And now, before all the company are yet out of the place, and while Jack Dawson is wiping the sweat from his face, comes the landlord, and asks pretty bluntly to be paid his share of our earnings.
“Well,” says Jack, in a huff, “I see no reason for any such haste; but if you will give me time to put on my breeches, you shall be paid all the same.” And therewith he takes down his trunks from the nail where they hung. And first giving them a doubtful shake, as seeming lighter than he expected, and hearing no chink of money, he thrusts his hand into one pocket, and then into the other, and cries in dismay: “Heaven’s mercy upon us; we are robbed! Every penny of our money is gone!”
“Can you think of nothing better than such an idle story as that?” says the landlord. “There hath been none behind this sheet but yourselves all the night.”
We could make no reply to this, but stood gaping at each other in a maze for some seconds; then Jack Dawson, recovering his wits, turns him round, and looking about, cries: “Why, where’s Ned Herring?”
“If you mean him as was killed in your play,” says the landlord, “I’ll answer for it he’s not far off; for, to my knowledge, he was in the house drinking with a man while you were a-dancing of your antics like a fool. And I only hope you may be as honest a man as he, for he paid for his liquor like a gentleman.”
That settled the question, for we knew the constable had left never a penny in his pocket when he clapt us in the stocks.
“Well,” says Jack, “he has our money, as you may prove by searching us, and if you have faith in him ’tis all as one, and you may rest easy for your reckoning being paid against his return.”

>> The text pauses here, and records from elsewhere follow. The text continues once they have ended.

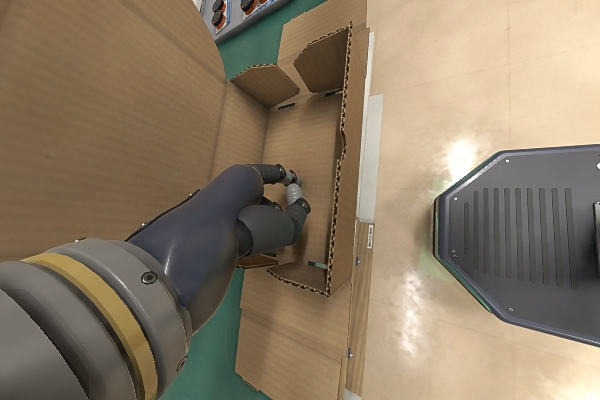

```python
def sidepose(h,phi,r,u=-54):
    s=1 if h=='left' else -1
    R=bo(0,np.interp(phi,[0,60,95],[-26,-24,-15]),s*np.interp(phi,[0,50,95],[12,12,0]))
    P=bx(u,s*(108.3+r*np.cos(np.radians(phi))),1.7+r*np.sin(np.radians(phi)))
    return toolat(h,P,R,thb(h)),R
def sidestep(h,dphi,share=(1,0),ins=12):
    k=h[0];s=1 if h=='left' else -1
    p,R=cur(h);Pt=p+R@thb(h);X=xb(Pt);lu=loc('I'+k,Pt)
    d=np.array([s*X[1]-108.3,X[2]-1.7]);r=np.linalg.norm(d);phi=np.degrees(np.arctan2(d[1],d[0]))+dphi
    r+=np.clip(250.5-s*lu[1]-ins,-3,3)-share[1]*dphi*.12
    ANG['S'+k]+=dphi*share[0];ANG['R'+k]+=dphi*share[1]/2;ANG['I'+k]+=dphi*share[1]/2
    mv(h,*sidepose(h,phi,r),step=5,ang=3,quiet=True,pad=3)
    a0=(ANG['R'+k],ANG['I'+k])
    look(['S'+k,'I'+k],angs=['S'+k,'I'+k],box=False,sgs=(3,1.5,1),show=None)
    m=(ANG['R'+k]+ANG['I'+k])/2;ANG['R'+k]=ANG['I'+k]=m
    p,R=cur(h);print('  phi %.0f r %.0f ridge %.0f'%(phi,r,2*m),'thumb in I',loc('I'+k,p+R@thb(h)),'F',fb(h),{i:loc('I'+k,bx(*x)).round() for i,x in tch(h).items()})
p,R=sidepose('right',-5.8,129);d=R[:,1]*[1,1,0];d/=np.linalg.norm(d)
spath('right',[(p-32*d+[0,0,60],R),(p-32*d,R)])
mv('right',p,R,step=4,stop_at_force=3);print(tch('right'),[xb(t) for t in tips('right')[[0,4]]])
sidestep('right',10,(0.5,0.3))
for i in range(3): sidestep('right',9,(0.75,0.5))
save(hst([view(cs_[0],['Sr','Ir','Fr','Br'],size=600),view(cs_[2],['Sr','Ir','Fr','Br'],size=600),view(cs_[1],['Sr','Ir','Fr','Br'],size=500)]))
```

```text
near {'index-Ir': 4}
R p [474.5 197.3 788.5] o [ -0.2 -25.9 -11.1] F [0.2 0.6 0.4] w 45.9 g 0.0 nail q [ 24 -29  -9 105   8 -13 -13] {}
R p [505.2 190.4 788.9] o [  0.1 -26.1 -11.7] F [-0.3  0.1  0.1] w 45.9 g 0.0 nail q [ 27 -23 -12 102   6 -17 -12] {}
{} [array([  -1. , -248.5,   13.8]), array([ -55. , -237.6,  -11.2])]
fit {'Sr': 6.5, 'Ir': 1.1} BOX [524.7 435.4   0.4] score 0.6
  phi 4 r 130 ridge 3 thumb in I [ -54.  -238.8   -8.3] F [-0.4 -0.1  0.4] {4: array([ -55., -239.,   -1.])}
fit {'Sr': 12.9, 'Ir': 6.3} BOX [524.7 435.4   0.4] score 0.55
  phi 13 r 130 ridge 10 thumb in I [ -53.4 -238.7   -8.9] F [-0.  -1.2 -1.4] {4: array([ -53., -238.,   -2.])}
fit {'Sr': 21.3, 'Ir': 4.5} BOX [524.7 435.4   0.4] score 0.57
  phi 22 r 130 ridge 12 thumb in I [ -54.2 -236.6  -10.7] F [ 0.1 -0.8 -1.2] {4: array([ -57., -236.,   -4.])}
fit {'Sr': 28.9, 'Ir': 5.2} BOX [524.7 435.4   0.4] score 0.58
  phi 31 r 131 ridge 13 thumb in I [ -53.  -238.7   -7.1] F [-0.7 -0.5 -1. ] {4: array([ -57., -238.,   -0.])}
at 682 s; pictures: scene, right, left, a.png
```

The landlord went off, vowing he would take the law of us if he were not paid by the morning; and we, as soon as we had shuffled on our clothes, away to hunt for Ned, thinking that maybe he had made off with the money to avoid paying half to the landlord, and hoping always that, though he might play the rogue with him, he would deal honestly by us. But we could find no trace of him, though we visited every alehouse in the town, and so back we go, crestfallen, to the Bell, to beg the innkeeper to give us a night’s lodging and a crust of bread on the speculation that Ned would come back and settle our accounts; but he would not listen to our prayers, and so, hungry and thirsty, and miserable beyond expression, we were fain to make up with a loft over the stables, where, thanks to a good store of sweet hay, we soon forgot our troubles in sleep, but not before we had concerted to get away in the morning betimes to escape another day in the stocks.

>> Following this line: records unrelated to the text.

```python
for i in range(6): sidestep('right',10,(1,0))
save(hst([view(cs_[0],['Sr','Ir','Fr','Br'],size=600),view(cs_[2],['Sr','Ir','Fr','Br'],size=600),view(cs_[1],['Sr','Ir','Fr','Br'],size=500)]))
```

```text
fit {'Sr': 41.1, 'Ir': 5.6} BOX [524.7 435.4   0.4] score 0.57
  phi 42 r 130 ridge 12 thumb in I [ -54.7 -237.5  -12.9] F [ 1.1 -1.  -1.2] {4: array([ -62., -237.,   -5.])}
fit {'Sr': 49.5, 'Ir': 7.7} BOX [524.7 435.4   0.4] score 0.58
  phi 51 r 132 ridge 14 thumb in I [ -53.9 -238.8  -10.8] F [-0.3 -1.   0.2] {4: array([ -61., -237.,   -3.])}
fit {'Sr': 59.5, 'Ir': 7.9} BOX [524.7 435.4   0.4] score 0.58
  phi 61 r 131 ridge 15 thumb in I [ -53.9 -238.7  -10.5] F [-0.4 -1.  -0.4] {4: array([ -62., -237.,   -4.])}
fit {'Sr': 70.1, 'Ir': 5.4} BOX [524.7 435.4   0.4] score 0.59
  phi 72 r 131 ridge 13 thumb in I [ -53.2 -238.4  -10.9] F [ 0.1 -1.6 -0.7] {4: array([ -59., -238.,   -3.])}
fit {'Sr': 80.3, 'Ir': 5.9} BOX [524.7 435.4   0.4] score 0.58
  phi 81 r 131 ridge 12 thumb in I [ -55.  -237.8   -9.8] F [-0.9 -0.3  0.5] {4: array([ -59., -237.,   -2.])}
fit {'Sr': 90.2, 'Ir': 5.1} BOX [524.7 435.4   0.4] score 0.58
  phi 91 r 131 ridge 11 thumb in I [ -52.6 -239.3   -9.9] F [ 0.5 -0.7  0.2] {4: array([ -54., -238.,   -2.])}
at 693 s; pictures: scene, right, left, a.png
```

Accordingly, before the break of day, we were afoot, and after noiselessly packing our effects in the cart in the misty grey light, Jack Dawson goes in the stable to harness our nag, while I as silently take down the heavy bar that fastened the yard gate. But while I was yet fumbling at the bolts, and all of a shake for fear of being caught in the act, Jack Dawson comes to me, with Moll holding of his hand, as she would when our troubles were great, and says in a tone of despair:
“Give over, Kit. We are all undone again. For our harness is stole, and there’s never another I can take in its place.”

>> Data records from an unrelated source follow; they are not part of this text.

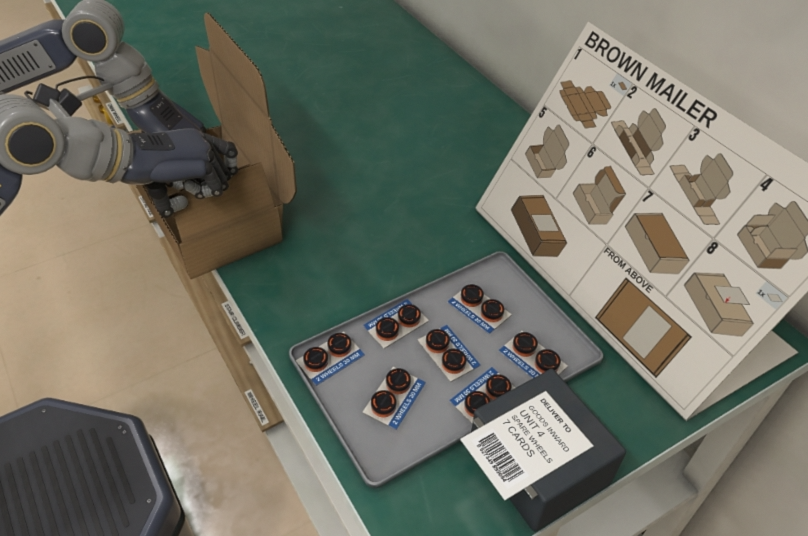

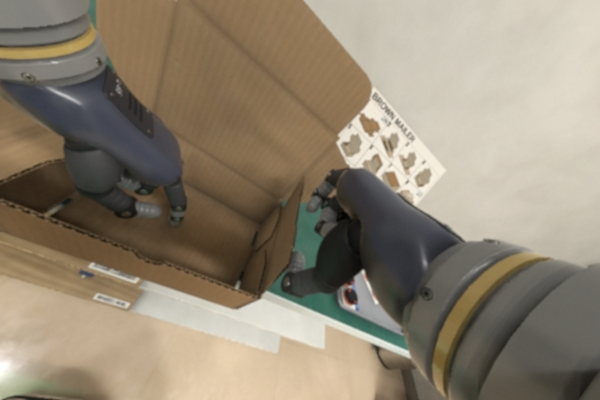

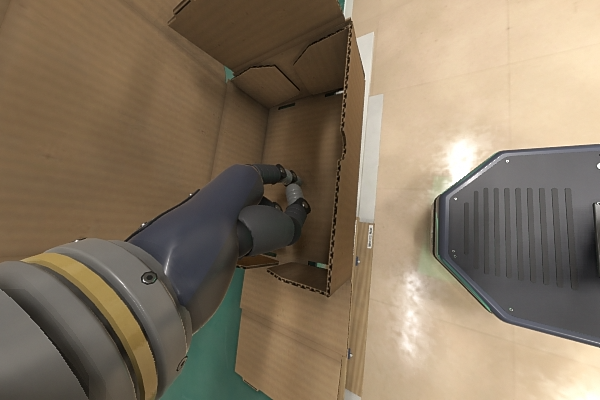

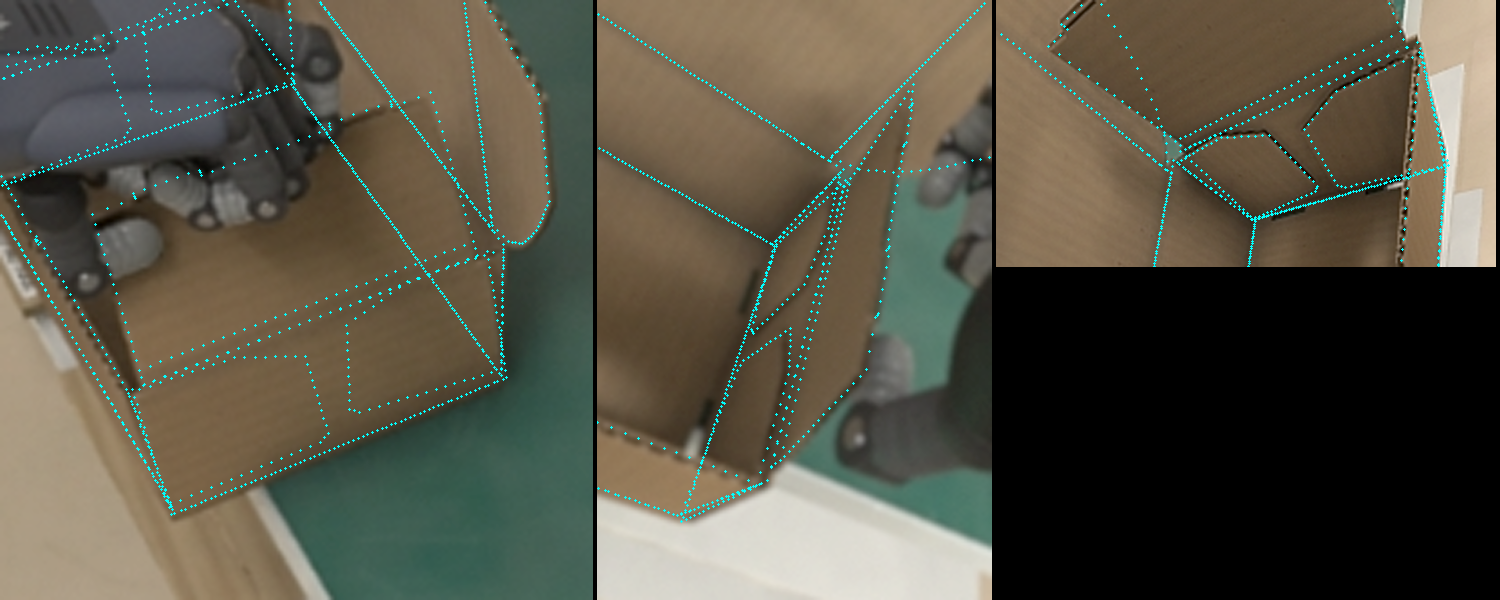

While we were at this stumble, out comes our landlord to make sport of us. “Have you found your money yet, friends?” says he, with a sneer.
“No,” says Jack, savagely, “and our money is not all that we have lost, for some villain has filched our nag’s harness, and I warrant you know who he is.”
“Why, to be sure,” returns the other, “the same friend may have taken it who has gone astray with your other belongings; but, be that as it may, I’ll answer for it when your money is found your harness will be forthcoming, and not before.”
“Come, Master,” says I, “have you no more heart than to make merry at the mischances of three poor wretches such as we?”
“Aye,” says he, “when you can show that you deserve better treatment.”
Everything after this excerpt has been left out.